How Old Is Your Disaster Recovery Plan?

Do you have a disaster recovery plan in place for your office?

If the answer is yes, how old is it?

Just a few years ago, we operated our businesses in entirely different ways. Standalone software has migrated to cloud-based platforms. Our dependency on in-house technology is quickly disappearing.

Almost everything we use is online. But if the disaster recovery plan you created doesn’t take these changes into account, a disruption could leave you without your data. Or worse, without a business.

Businesses today are spending around 34 percent of their annual IT budgets on hosting and cloud services. Every year, this number will continue to rise as we increase our reliance on external sources for infrastructure, application, and management services.

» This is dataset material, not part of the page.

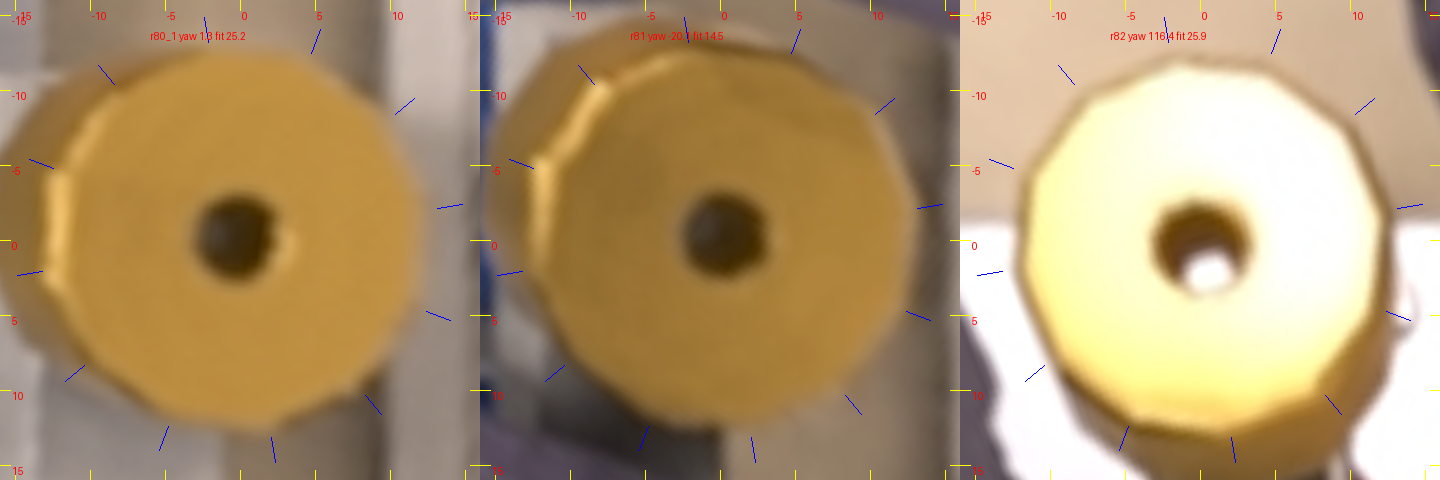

Our connectivity as at an all-time high, rising with every new strategy and application we take on. But if the unthinkable happens and we’re not prepared for it, a company might not survive. According to FEMA, 40 percent of small businesses never reopen their doors.

Having a disaster recovery plan in place is mandatory. Upgrading and reevaluating your disaster recovery plan on a regular basis is equally compulsory. Whether it’s a short-term technical mishap like a power outage or a disaster like a flood or fire, knowing your direction in the days and weeks that follow will ensure the success of your business.

Disaster recovery planning is all about thinking up the worst case scenarios and creating a plan that counters each of those actions. Whether it’s a major natural disaster like an earthquake or a hurricane, or a smaller isolated even, there are three ways you can fail:

  • Ignore your weaknesses and have no plan in place
  • Rely on one single point of entry without a backup plan
  • Fail to test the plan for internal weaknesses

Worst case scenario always boils to finding the weakest point and exploiting it in whatever way possible. If you don’t know what that is, you can’t establish the right policies to put in place to ensure it never happens.

Want to see how your current plan operates? Run a “fire drill” to find out how your team performs. Where does productivity falter? Where do systems simply shut down? You may be surprised at how quickly things fall apart, or even where the weakest points actually lie.